Detection arm assembly

Step-by-step assembly instructions

The detection path can have two interchangeable configurations:

Assembly (exploded view)

Installing the F-stage

The F (focus) stage is the first step of Benchtop building. The center of the rail XT66 must be along the breadboard center line.

❗ The angles of mechanical components should be kept at right angles to simplify optical alignment later. Use the try square to keep edges of components at right angles, before bolting them together.

Steps

1. Locate the top left M6 mounting hole on the breadboard as shown.
2. 3D model of the mounted F-stage
3. Adjust the angle between F-stage and its mounting plate with the try square before tightening the M6 bolts.
4. Align the F-stage mounting plate with the base breadboard edges, then tighten the bolts.
5. Align the XT66SD-250 rail with the stage edge, then tighten the bolts.

Mounting the camera

For camera mounting, 3 parts must be printed (ThorlabsSM2L30-XT66P2M-BASE, ThorlabsSM2L30-XT66P2M-TOP, Iris15-XT66P2M). See /custom-parts/detection-objective-mounts for the STL models.
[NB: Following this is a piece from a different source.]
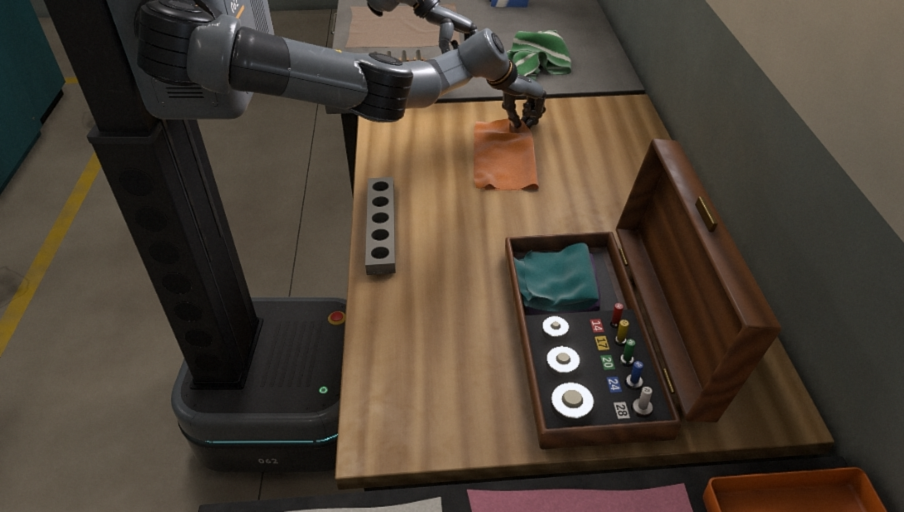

🔧 We use Prusa 3D printer with PETG filament, since dimensional accuracy is not very critical for these parts.

Steps

1. Print the parts, remove any strings/hair with a coarse sand paper if needed (PETG tends to print with a lot of stringing)
2. Bolt the ThorlabsSM2L30-XT66P2M-BASE and ThorlabsSM2L30-XT66P2M-TOP together with M6 screws/nuts, and attach the base to the XT66P2/M rail carriage.
3. Screw the two SM2 tubes together, attach the F-mount, and place it into the 3D printed mount on the XT66P2/M rail carriage.
4. The Iris 15 camera has imperial mounting thread 1/4-20, which is rather shallow. Cut 5 mm off the 50-mm long 1/4-20 mm bolt (the longest in Thorlabs 1/4-20 kit), using wise and a hand saw (for metal). Use the shortened bolt to mount the Iris 15 camera on the Iris15-XT66P2M pedestal and the XT66P2/M rail carriage.
5. Attach the camera to the F-mount.
6. The camera should be oriented with the longer sensor size vertically, and the data port on the top. Sensor orientation is important for the rolling shutter mode readout running horizontally.

Mounting and focusing of the tube lens

Inserting a filter into the filter wheel, and mounting the latter

Here we use ZWO EFW Mini filter wheel and a 25-mm mounted quadband filter from Chroma.
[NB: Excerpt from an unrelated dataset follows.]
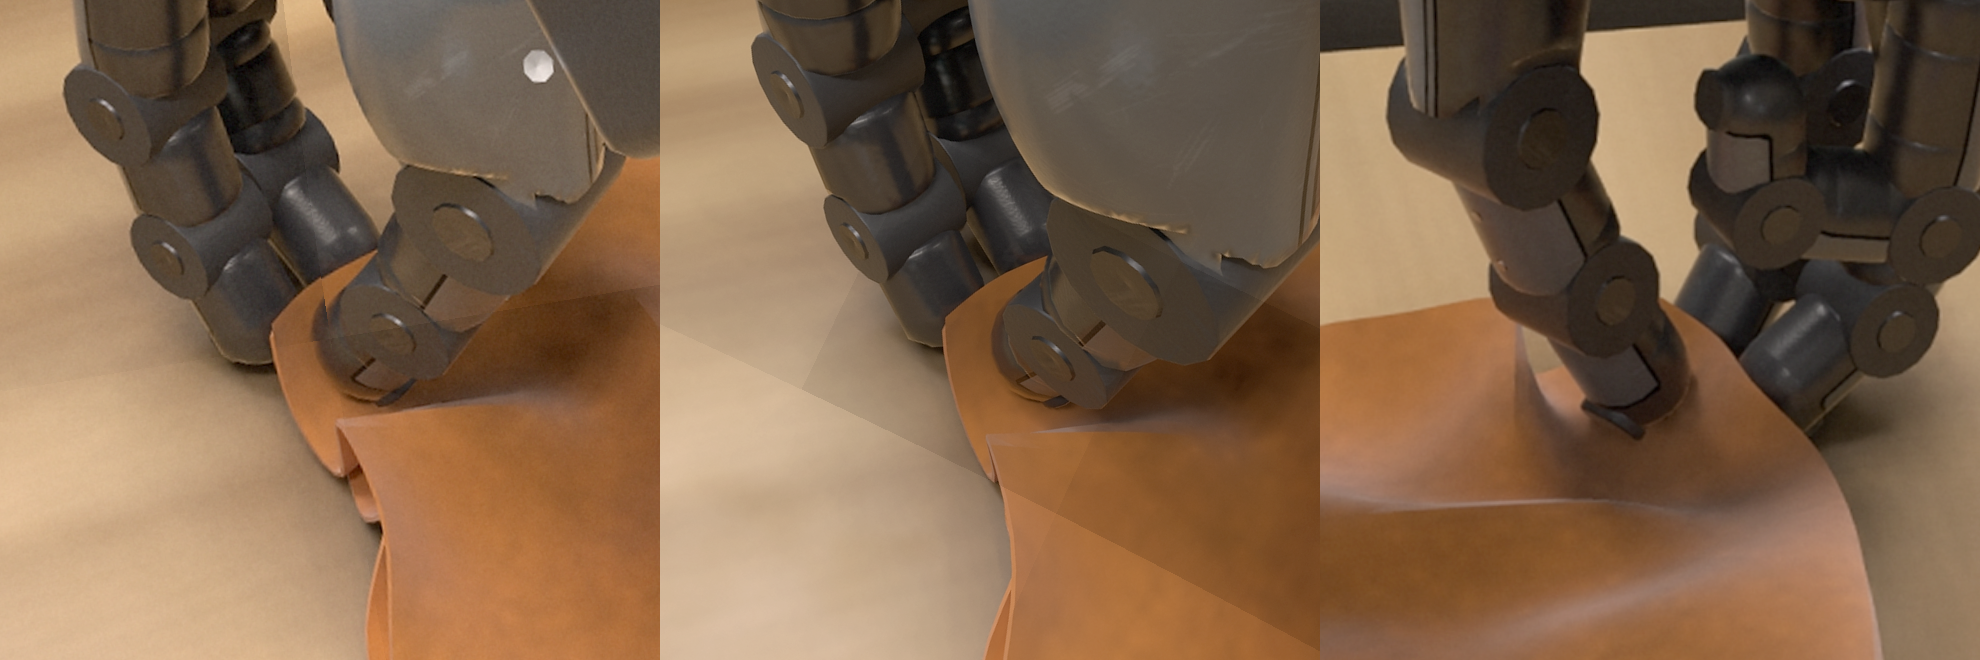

⚠️ Filters are delicate optical elements which must be handled with care, and using powder-free gloves. Avoid pressing on the filter, or leaving finger prints. If necessary, it can be gently cleaned from dust using compressed air.

Configurations: microscope objective vs telecentric lens

Microscope objectives

Large-FOV plan apochromat infinity-corrected objectives with a suitable tube lens.

• magnification range: 2x - 20x
• NA range: 0.05 - 0.28
• lateral resolution: 2.5 - 1.5 microns
• filter wheel: 5-pos Zwo EFW mini
• filter wheel mounting: in the infinity space (between objective and tube lens)
• filter diameter: 25 mm

Telecentric lenses

Industrial telecentric lenses with high field flatness.

• magnification range: 0.9 - 2x
• NA range: 0.04 - 0.1
• lateral resolution: 5.5 - 2.5 microns
• filter wheel: 5-pos 3D printed wheel controlled by a Dynamixel servo.
• filter wheel mounting: between the sample and the objective, on the optical table.
• filter diameter: 50 mm

In both configurations the camera and objective are mounted on a focusing linear stage which adjusts the objective position to match the light-sheet illumination plane.

Red parts are 3D printed holders for the objective and the camera.

⚠️ The objective holder rail carrier should be clamped tight, while the camera holder carrier should be left loose on the rail to avoid over-constraining.

Detection objectives comparison summary

Detection-obj-overview.xlsx.

Recommended parts list

Benchtop-partslist-latest.xlsx

⚠️ The early version of Benchtop used Mitutoyo BD (Bright and Darkfield) Plan Apo objectives for historical (ease of ordering) reasons. These objectives are now replaced by the M Plan Apo series. The BD and M series have identical optical specs, but BDs are thicker, use less common mounting thread, and need a 3D printed cover ring to block unwanted light coming through their illumination ring.